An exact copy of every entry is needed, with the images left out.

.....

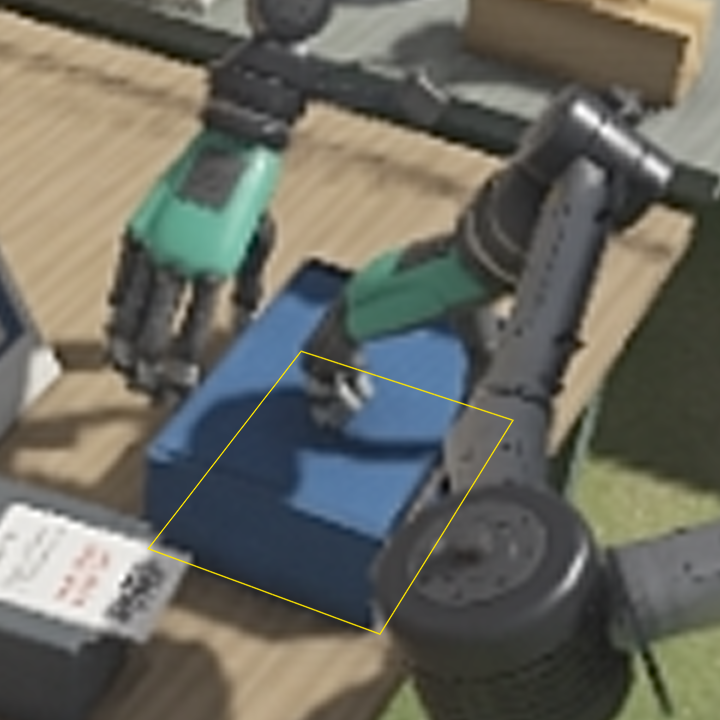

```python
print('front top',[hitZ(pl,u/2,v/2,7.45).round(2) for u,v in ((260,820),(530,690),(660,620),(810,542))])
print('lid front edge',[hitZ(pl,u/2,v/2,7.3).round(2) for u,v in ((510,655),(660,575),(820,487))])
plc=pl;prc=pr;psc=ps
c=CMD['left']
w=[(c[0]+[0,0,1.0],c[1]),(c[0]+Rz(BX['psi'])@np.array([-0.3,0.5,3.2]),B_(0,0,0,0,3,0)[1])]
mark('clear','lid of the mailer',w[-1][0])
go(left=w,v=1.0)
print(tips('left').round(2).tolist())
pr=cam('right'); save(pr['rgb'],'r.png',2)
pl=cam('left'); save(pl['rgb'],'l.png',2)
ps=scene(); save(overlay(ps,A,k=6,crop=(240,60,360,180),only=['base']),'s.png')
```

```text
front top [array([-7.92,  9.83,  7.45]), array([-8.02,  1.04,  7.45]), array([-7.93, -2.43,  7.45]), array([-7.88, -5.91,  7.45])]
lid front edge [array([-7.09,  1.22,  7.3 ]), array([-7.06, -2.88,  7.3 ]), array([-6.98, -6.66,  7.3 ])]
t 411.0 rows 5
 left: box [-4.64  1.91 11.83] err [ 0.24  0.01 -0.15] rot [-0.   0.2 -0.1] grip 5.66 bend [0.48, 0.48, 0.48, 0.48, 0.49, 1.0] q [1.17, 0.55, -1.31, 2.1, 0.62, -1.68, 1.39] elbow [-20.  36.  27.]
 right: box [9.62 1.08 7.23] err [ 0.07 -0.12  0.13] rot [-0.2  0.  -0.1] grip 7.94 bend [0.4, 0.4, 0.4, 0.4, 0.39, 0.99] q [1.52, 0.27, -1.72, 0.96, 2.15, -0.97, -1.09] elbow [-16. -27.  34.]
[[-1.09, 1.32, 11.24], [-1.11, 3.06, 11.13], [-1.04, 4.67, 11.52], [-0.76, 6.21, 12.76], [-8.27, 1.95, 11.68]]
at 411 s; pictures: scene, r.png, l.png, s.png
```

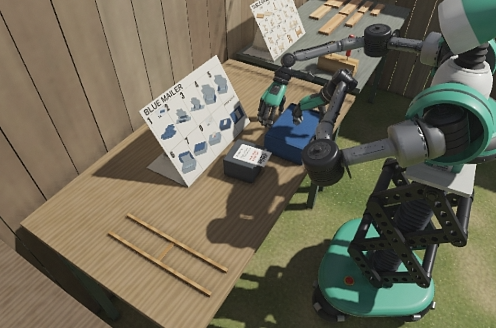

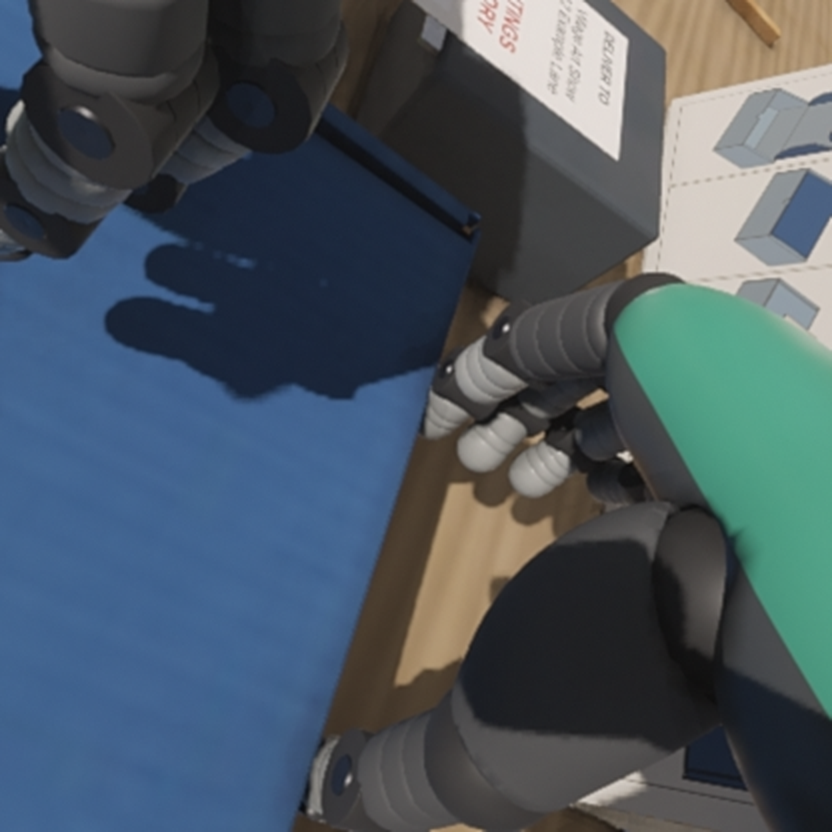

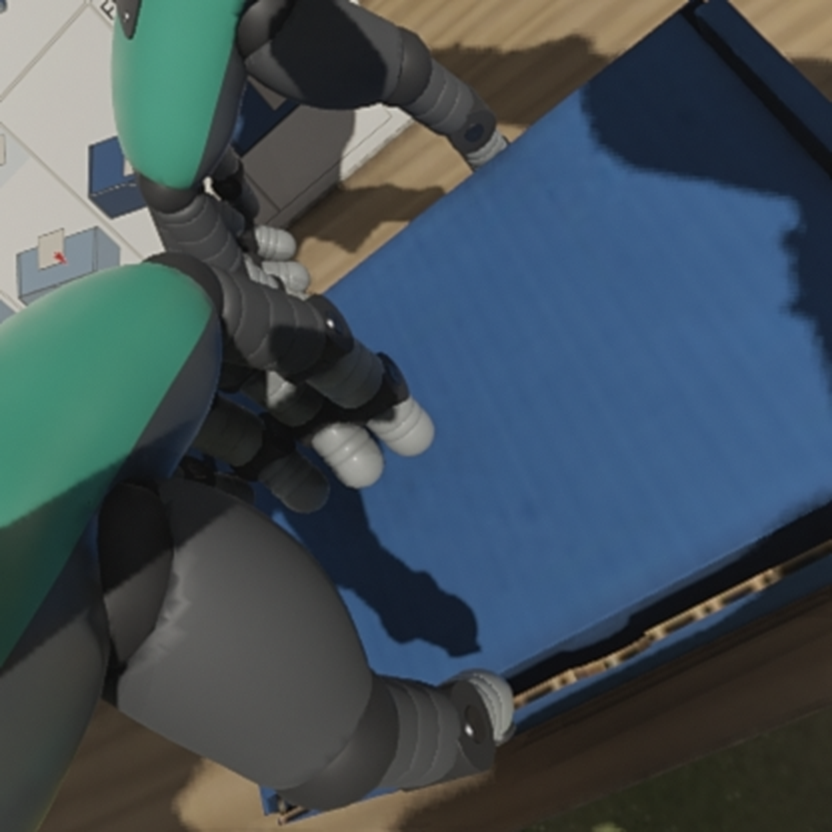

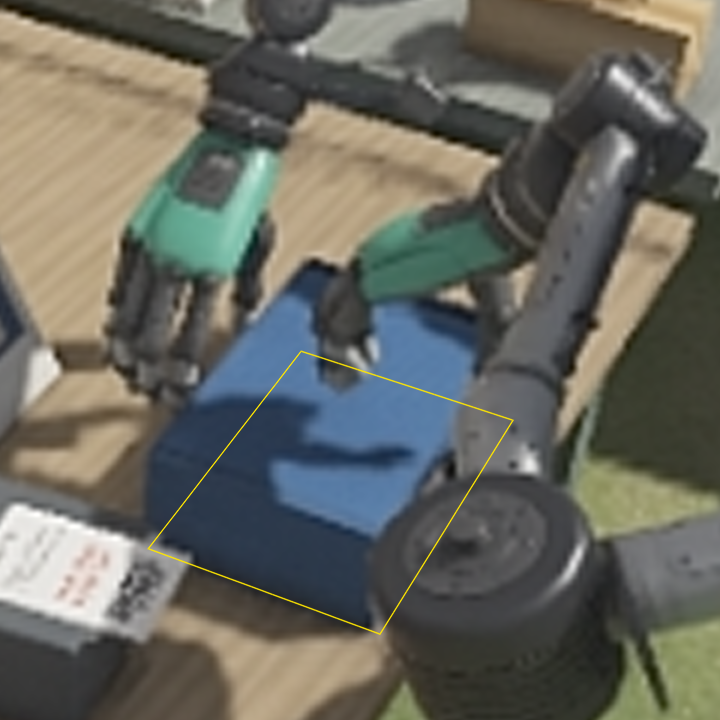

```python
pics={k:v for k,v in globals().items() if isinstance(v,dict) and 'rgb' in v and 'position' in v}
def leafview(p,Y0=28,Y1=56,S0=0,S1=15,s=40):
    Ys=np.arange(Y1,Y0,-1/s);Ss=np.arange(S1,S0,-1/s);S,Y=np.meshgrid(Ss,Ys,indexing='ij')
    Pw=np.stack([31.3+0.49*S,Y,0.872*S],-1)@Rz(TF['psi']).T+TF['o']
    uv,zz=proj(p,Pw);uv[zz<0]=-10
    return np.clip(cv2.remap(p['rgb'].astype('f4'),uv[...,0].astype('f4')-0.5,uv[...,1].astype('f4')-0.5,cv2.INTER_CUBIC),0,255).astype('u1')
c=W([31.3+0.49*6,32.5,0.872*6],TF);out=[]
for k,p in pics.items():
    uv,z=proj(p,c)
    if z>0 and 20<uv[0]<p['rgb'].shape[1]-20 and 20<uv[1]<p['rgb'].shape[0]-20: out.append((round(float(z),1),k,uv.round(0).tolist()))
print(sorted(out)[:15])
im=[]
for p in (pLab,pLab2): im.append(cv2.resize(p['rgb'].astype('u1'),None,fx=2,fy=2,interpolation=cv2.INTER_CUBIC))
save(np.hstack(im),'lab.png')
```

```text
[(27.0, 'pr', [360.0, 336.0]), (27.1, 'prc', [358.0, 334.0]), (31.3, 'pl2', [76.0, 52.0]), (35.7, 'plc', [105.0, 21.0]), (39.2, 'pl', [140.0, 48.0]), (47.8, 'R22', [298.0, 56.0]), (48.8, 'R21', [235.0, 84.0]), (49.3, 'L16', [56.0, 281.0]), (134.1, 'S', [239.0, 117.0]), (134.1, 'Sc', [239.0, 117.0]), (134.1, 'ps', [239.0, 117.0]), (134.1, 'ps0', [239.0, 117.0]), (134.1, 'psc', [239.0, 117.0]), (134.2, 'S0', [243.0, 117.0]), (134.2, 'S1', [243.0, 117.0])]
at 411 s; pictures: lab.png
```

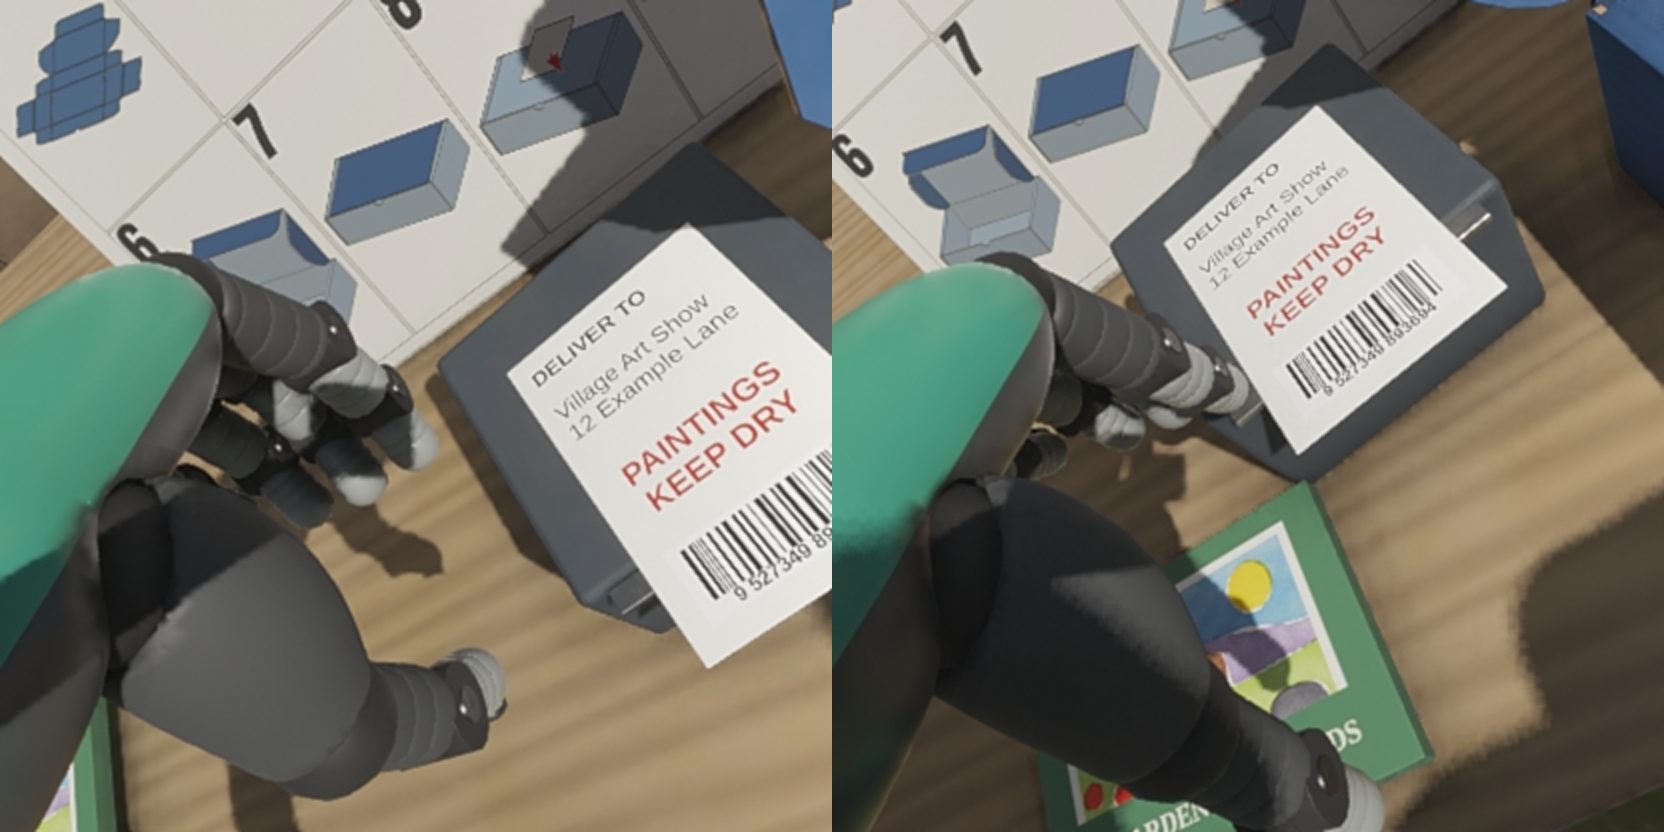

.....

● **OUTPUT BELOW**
```python
print('front top',[hitZ(pl,u/2,v/2,7.45).round(2) for u,v in ((260,820),(530,690),(660,620),(810,542))])
print('lid front edge',[hitZ(pl,u/2,v/2,7.3).round(2) for u,v in ((510,655),(660,575),(820,487))])
plc=pl;prc=pr;psc=ps
c=CMD['left']
w=[(c[0]+[0,0,1.0],c[1]),(c[0]+Rz(BX['psi'])@np.array([-0.3,0.5,3.2]),B_(0,0,0,0,3,0)[1])]
mark('clear','lid of the mailer',w[-1][0])
go(left=w,v=1.0)
print(tips('left').round(2).tolist())
pr=cam('right'); save(pr['rgb'],'r.png',2)
pl=cam('left'); save(pl['rgb'],'l.png',2)
ps=scene(); save(overlay(ps,A,k=6,crop=(240,60,360,180),only=['base']),'s.png')
```

```text
front top [array([-7.92,  9.83,  7.45]), array([-8.02,  1.04,  7.45]), array([-7.93, -2.43,  7.45]), array([-7.88, -5.91,  7.45])]
lid front edge [array([-7.09,  1.22,  7.3 ]), array([-7.06, -2.88,  7.3 ]), array([-6.98, -6.66,  7.3 ])]
t 411.0 rows 5
 left: box [-4.64  1.91 11.83] err [ 0.24  0.01 -0.15] rot [-0.   0.2 -0.1] grip 5.66 bend [0.48, 0.48, 0.48, 0.48, 0.49, 1.0] q [1.17, 0.55, -1.31, 2.1, 0.62, -1.68, 1.39] elbow [-20.  36.  27.]
 right: box [9.62 1.08 7.23] err [ 0.07 -0.12  0.13] rot [-0.2  0.  -0.1] grip 7.94 bend [0.4, 0.4, 0.4, 0.4, 0.39, 0.99] q [1.52, 0.27, -1.72, 0.96, 2.15, -0.97, -1.09] elbow [-16. -27.  34.]
[[-1.09, 1.32, 11.24], [-1.11, 3.06, 11.13], [-1.04, 4.67, 11.52], [-0.76, 6.21, 12.76], [-8.27, 1.95, 11.68]]
at 411 s; pictures: scene, r.png, l.png, s.png
```





```python
pics={k:v for k,v in globals().items() if isinstance(v,dict) and 'rgb' in v and 'position' in v}
def leafview(p,Y0=28,Y1=56,S0=0,S1=15,s=40):
    Ys=np.arange(Y1,Y0,-1/s);Ss=np.arange(S1,S0,-1/s);S,Y=np.meshgrid(Ss,Ys,indexing='ij')
    Pw=np.stack([31.3+0.49*S,Y,0.872*S],-1)@Rz(TF['psi']).T+TF['o']
    uv,zz=proj(p,Pw);uv[zz<0]=-10
    return np.clip(cv2.remap(p['rgb'].astype('f4'),uv[...,0].astype('f4')-0.5,uv[...,1].astype('f4')-0.5,cv2.INTER_CUBIC),0,255).astype('u1')
c=W([31.3+0.49*6,32.5,0.872*6],TF);out=[]
for k,p in pics.items():
    uv,z=proj(p,c)
    if z>0 and 20<uv[0]<p['rgb'].shape[1]-20 and 20<uv[1]<p['rgb'].shape[0]-20: out.append((round(float(z),1),k,uv.round(0).tolist()))
print(sorted(out)[:15])
im=[]
for p in (pLab,pLab2): im.append(cv2.resize(p['rgb'].astype('u1'),None,fx=2,fy=2,interpolation=cv2.INTER_CUBIC))
save(np.hstack(im),'lab.png')
```

```text
[(27.0, 'pr', [360.0, 336.0]), (27.1, 'prc', [358.0, 334.0]), (31.3, 'pl2', [76.0, 52.0]), (35.7, 'plc', [105.0, 21.0]), (39.2, 'pl', [140.0, 48.0]), (47.8, 'R22', [298.0, 56.0]), (48.8, 'R21', [235.0, 84.0]), (49.3, 'L16', [56.0, 281.0]), (134.1, 'S', [239.0, 117.0]), (134.1, 'Sc', [239.0, 117.0]), (134.1, 'ps', [239.0, 117.0]), (134.1, 'ps0', [239.0, 117.0]), (134.1, 'psc', [239.0, 117.0]), (134.2, 'S0', [243.0, 117.0]), (134.2, 'S1', [243.0, 117.0])]
at 411 s; pictures: lab.png
```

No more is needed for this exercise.